Militer Mesir membubarkan parlemen

Militer Mesir

Sumber gambar, AP

Pemerintah militer Mesir mengatakan membubarkan parlemen dan tidak menggunakan konstitusi untuk sementara waktu.

Melalui pernyataan di stasiun TV negara, Dewan Militer mengatakan akan memerintah selama enam bulan atau sampai dilangsungkannya pemilihan umum.

Sementara itu penjabat perdana menteri, Ahmed Shafiq, mengatakan prioritas utamanya adalah memulihkan keamanan negara setelah unjuk rasa selama tiga pekan belakangan.

Menurutnya warga Mesir sudah kehilangan rasa aman akibat unjuk rasa selama ini.

"Keprihatinan utama kabinet saat ini adalah keamanan, kami harus membawa kembali perasaan aman kepada warga Mesir."

"Sejalan dengan itu, kami juga ingin menjamin agar kehidupan sehari-hari semua warga Mesir kembali normal dan kebutuhan dasar seperti roti dan layanan kesehatan tersedia," tambahnya.

Dia menambahkan bahwa Mesir memiliki cadangan yang cukup untuk mengatasi krisis ekonomi namun ketidakstabilan bisa menjadi hambatan.

Tetap di Tahrir

Sebelumnya terjadi perselisihan antara para pengunjuk rasa yang menentang pembongkaran tenda di Lapangan Tahrir oleh aparat kepolisian.

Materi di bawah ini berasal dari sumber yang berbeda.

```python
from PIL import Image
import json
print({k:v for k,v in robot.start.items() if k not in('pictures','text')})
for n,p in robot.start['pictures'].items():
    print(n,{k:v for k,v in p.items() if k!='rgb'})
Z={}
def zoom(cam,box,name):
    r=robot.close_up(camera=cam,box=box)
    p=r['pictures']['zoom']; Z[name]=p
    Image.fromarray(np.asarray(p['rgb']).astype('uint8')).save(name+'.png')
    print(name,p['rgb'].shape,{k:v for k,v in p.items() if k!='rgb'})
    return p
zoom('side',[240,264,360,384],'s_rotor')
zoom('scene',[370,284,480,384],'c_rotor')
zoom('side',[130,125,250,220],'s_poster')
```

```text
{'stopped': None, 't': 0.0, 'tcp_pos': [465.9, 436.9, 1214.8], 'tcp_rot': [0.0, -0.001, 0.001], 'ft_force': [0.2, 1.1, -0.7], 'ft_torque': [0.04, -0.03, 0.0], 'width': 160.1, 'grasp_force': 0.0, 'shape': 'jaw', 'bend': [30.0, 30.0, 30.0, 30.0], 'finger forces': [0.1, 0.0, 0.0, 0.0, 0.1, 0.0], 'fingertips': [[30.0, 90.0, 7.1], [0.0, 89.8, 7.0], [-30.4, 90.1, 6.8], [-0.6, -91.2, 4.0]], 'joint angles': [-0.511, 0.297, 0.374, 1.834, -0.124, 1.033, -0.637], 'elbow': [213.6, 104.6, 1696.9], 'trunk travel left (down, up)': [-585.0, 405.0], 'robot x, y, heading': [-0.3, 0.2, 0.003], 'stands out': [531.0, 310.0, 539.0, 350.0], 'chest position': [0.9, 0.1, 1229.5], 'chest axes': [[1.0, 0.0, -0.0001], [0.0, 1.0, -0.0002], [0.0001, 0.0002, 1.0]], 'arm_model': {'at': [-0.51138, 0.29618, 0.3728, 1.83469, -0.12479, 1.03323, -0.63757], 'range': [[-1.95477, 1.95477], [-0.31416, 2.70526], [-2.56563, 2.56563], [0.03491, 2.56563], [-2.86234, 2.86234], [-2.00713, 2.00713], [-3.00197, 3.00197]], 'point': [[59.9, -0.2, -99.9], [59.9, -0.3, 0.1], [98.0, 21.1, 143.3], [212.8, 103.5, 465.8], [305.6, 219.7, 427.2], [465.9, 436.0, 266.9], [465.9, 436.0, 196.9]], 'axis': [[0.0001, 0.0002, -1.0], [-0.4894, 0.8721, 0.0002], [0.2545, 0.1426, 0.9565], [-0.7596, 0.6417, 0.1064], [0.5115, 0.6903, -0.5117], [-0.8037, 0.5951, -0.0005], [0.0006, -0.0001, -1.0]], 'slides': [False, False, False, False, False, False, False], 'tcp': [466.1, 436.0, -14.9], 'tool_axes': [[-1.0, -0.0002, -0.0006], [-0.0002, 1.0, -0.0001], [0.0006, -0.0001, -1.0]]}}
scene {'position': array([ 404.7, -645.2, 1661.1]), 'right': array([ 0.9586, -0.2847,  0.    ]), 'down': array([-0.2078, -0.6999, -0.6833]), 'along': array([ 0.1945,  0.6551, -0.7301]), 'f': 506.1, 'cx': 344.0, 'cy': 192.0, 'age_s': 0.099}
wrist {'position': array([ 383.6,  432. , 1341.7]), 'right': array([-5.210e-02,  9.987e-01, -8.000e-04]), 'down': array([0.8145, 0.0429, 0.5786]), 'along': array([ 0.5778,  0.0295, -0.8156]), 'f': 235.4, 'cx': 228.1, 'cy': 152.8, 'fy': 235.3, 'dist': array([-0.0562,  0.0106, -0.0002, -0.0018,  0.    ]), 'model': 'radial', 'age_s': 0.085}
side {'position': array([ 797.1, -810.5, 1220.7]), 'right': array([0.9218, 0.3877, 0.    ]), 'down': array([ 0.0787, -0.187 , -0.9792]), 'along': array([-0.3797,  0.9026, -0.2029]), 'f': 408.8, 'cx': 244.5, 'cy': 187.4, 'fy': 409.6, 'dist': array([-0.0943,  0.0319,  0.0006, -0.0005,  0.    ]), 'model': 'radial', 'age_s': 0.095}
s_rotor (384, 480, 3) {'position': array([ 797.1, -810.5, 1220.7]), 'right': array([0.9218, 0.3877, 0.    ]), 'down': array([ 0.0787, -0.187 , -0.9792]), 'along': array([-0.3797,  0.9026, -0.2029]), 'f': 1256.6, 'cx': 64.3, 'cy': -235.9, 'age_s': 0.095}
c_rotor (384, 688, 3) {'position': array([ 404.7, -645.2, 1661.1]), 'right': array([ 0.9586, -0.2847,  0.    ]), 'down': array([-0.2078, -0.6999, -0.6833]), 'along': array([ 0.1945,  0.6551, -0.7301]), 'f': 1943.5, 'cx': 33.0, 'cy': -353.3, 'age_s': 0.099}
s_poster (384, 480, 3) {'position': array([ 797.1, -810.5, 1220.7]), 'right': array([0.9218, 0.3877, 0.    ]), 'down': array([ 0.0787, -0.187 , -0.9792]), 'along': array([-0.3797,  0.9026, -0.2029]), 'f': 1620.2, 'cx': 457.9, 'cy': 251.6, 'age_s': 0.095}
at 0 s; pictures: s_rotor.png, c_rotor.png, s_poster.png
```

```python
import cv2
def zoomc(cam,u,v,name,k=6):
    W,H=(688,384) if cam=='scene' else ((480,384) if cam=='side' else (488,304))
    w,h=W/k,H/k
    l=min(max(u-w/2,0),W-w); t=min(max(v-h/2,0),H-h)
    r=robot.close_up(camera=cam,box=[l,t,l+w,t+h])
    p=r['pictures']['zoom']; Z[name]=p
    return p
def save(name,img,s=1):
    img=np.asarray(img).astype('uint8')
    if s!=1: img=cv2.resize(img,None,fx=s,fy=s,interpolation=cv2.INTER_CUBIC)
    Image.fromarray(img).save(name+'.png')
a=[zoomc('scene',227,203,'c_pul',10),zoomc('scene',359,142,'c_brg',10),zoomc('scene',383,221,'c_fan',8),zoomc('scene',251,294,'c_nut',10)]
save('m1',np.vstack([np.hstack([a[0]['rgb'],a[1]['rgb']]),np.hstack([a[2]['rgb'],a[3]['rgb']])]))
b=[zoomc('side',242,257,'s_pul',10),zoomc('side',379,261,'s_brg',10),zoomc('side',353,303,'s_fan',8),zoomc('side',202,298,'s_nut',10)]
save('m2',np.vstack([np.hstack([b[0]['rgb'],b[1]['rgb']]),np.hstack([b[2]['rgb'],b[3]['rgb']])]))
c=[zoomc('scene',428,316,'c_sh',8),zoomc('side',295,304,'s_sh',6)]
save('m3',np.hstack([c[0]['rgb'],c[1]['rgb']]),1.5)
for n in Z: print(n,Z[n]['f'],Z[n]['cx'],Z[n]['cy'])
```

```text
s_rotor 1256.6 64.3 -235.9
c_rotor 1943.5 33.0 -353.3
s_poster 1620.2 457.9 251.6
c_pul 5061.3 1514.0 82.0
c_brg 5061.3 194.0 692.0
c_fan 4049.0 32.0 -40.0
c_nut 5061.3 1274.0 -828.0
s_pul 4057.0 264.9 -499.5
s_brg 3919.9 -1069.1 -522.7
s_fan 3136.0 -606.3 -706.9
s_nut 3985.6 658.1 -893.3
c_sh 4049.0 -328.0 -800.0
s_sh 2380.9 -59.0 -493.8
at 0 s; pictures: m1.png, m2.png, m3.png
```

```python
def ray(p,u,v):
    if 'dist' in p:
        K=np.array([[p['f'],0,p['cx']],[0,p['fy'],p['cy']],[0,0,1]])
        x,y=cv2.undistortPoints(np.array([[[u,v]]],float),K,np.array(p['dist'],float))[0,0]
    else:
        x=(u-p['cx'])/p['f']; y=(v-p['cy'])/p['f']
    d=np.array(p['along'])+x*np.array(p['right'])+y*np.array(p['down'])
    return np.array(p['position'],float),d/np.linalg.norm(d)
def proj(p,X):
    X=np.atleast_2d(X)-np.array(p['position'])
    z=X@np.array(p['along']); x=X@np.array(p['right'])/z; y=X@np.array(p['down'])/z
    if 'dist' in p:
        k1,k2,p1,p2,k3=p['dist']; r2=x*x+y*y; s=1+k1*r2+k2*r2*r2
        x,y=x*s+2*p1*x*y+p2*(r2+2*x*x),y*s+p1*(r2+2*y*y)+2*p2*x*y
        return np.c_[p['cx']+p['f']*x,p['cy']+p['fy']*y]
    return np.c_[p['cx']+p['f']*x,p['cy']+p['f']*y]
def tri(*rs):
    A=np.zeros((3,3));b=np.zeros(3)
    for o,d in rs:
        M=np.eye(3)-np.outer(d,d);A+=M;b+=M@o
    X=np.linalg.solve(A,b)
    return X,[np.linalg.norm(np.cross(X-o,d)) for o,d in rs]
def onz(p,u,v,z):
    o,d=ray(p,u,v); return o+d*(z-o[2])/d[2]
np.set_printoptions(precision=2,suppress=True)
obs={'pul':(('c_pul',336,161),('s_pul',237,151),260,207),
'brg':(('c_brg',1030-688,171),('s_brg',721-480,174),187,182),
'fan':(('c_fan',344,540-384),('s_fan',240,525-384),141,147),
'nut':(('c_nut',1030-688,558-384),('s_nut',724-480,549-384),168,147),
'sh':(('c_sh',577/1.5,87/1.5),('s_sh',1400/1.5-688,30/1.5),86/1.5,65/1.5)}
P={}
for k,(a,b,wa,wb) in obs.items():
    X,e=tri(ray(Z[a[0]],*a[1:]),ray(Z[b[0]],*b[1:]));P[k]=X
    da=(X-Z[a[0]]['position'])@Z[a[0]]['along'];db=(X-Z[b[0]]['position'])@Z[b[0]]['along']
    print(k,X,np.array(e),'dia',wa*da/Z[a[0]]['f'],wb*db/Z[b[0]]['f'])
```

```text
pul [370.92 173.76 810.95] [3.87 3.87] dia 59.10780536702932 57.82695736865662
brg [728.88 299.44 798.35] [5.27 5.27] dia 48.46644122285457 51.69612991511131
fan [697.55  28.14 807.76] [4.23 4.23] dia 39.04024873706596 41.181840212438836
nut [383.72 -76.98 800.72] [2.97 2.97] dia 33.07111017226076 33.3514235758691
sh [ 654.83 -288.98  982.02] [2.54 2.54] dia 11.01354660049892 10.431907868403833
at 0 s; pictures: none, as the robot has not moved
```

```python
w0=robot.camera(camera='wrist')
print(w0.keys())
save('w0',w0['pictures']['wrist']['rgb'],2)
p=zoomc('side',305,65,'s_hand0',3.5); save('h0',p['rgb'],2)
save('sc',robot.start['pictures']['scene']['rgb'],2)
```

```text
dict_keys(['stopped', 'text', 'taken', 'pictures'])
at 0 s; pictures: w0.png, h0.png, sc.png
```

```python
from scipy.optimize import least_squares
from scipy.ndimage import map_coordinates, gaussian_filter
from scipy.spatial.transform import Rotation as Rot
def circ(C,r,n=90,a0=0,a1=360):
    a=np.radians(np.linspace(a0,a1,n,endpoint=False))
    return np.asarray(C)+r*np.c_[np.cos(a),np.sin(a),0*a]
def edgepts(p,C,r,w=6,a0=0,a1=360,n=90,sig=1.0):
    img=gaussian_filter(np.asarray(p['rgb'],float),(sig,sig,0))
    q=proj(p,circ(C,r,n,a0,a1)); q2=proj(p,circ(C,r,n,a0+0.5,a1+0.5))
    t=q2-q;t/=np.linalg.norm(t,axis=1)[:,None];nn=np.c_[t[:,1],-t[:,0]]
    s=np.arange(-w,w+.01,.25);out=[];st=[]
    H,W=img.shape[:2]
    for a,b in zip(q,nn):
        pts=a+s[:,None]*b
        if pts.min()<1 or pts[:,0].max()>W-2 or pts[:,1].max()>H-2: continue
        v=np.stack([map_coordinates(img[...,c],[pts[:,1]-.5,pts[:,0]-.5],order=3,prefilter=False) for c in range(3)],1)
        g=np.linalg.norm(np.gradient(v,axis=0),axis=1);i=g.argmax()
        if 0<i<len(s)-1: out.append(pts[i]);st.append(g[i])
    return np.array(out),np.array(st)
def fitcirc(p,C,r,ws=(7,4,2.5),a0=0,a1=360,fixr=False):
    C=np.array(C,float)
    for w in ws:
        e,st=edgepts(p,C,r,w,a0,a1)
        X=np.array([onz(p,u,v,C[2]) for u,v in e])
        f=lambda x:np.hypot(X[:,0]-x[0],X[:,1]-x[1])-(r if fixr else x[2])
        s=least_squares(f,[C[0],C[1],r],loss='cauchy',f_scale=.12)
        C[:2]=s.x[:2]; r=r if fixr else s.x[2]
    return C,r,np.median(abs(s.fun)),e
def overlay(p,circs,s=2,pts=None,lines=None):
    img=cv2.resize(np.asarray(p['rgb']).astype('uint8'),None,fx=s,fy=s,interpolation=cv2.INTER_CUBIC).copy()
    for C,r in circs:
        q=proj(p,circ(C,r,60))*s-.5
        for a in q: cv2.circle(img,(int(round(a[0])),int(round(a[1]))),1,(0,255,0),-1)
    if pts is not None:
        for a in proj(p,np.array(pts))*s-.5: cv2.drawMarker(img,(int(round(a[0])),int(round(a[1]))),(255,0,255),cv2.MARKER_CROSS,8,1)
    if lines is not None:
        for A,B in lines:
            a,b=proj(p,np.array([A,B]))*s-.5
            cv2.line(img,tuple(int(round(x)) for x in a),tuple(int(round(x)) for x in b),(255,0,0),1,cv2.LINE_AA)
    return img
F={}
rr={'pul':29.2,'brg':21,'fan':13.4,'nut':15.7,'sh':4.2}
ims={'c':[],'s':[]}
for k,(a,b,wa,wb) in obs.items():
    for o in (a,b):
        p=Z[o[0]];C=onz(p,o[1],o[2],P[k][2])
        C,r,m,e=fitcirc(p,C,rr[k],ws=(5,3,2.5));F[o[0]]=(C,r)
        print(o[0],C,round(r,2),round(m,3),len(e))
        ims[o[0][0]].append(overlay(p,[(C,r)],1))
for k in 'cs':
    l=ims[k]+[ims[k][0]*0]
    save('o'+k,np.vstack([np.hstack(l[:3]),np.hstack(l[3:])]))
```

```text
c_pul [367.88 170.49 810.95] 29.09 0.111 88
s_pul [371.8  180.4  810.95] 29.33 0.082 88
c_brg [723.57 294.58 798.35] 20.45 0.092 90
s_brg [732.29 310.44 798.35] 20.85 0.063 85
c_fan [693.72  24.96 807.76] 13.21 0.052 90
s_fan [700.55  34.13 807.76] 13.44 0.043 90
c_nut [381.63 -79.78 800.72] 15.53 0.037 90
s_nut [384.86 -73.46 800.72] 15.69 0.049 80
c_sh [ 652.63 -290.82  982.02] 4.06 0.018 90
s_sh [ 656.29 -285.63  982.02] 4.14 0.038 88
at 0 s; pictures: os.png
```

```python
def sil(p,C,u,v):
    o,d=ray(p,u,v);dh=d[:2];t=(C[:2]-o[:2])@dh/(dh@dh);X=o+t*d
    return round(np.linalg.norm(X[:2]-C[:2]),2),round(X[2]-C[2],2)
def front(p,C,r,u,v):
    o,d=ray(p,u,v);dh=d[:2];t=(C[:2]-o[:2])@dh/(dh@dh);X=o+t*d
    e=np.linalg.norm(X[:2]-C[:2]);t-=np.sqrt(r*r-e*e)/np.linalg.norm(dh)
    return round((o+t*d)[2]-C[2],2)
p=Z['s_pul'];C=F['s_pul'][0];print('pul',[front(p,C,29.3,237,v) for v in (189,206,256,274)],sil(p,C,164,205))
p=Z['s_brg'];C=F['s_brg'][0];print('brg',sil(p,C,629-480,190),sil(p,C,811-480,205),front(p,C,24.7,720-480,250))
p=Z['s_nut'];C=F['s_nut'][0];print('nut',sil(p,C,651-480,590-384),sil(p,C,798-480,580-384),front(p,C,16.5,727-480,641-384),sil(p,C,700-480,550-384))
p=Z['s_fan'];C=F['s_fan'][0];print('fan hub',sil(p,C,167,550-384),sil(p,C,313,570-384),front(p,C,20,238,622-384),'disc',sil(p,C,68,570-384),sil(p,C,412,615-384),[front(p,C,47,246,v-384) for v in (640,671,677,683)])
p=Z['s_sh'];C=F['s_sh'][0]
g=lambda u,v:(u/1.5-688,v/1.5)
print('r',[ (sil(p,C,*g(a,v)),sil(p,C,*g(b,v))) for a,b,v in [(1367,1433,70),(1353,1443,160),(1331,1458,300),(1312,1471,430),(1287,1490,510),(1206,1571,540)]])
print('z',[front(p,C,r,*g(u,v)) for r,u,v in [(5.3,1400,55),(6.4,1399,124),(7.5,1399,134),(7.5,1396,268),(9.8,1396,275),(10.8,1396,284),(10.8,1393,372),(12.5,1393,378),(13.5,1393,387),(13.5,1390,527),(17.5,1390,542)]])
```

Kepala polisi militer meminta agar Lapangan Tahrir dibersihkan dari tenda-tenda, yang digunakan untuk menginap selama unjuk rasa menuntut mundurnya Presiden Mubarak.

Namun polisi tidak disukai oleh warga Mesir karena upaya mereka meredamkan unjuk rasa pada masa-masa awal.

Wartawan BBC di Kairo, Wyre Davis, melaporkan sempat terjadi ketegangan namun polisi kemudian mundur dari Lapangan Tahrir.

Terjadi juga ketegangan antara militer dengan para pengunjuk rasa garis keras pada Minggu 13 Februari, namun tidak sampai meluas.

Operasi pembersihan Lapangan Tahrir secara umum berjalan dengan lancar, yang dilakukan secara gotong royong oleh masyarakat dan pegawai tata kota.

Sekelompok pengunjuk rasa bertekad untuk tetap berada di Lapangan Tahrir sampai kerangka waktu reformasi politik tersusun.